(As part of our blog round-table book discussion, this is the fourth – and final part – of the substantive responses to Rohit De’s A People’s Constitution, by Bryan Dennis Tiojanco. All page numbers in brackets are references to page numbers in the book. This post will be followed by a response from the author.)
Constitutions usually live only about 17 years. Only one of five constitutions reach the age of 50, which is usually when they become stable. That the Indian Constitution remains strong after almost 70 years is thus a remarkable feat in itself. It is ‘the longest surviving constitution in the post-colonial world, and it continues to dominate public life in India’, (2). Moreover, the Indian Supreme Court, which many consider ‘the most powerful constitutional court in the world’, continues to enjoy ‘tremendous public support’, (3). Three circumstances make this even more impressive. First, a national constitution is usually sturdier when the process that led to its enactment was more inclusive. The Constituent Assembly that drafted the Indian Constitution, however, was not popularly elected; the draft itself was also adopted without a public referendum. Second, constitutions enacted after 1945 have on average lived shorter lives than others. The Indian Constitution came into force in 1950. Third, with a population that is overwhelmingly poor, illiterate, and socially stratified, as well as ethnically and linguistically diverse, India lacks many conventionally listed social requisites of an enduring constitutional democracy.

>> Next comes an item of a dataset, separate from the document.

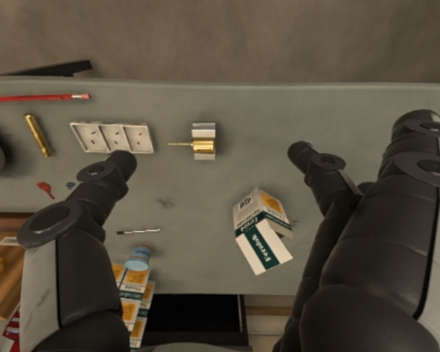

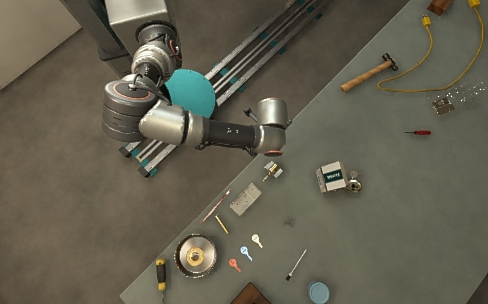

The longevity (despite the odds) of the Constitution of India, the world’s largest constitutional democracy, makes Rohit De’s A People’s Constitution: The Everyday Life of Law in the Indian Republic a must-read book for constitutional scholars. It is ‘a social history of constitutional law’ in India during ‘the Nehruvian period, which begins with Jawaharlal Nehru’s appointment as prime minister in 1947 and ends with his death in 1964’, (22 & 26). Thus it covers the first decade of the Indian Constitution’s life. Because a country’s constitution needs to outlive its founding generation before it attracts enough ‘veneration’ to ensure it ‘requisite stability’, its first decade are the years when it is most fragile. How and why the Indian Constitution attracted sufficient support to survive this decisive decade is therefore an important question for constitutionalists. De’s account masterfully marshals many historical facts which help answer both in ways that enrich mainstream constitutional theories.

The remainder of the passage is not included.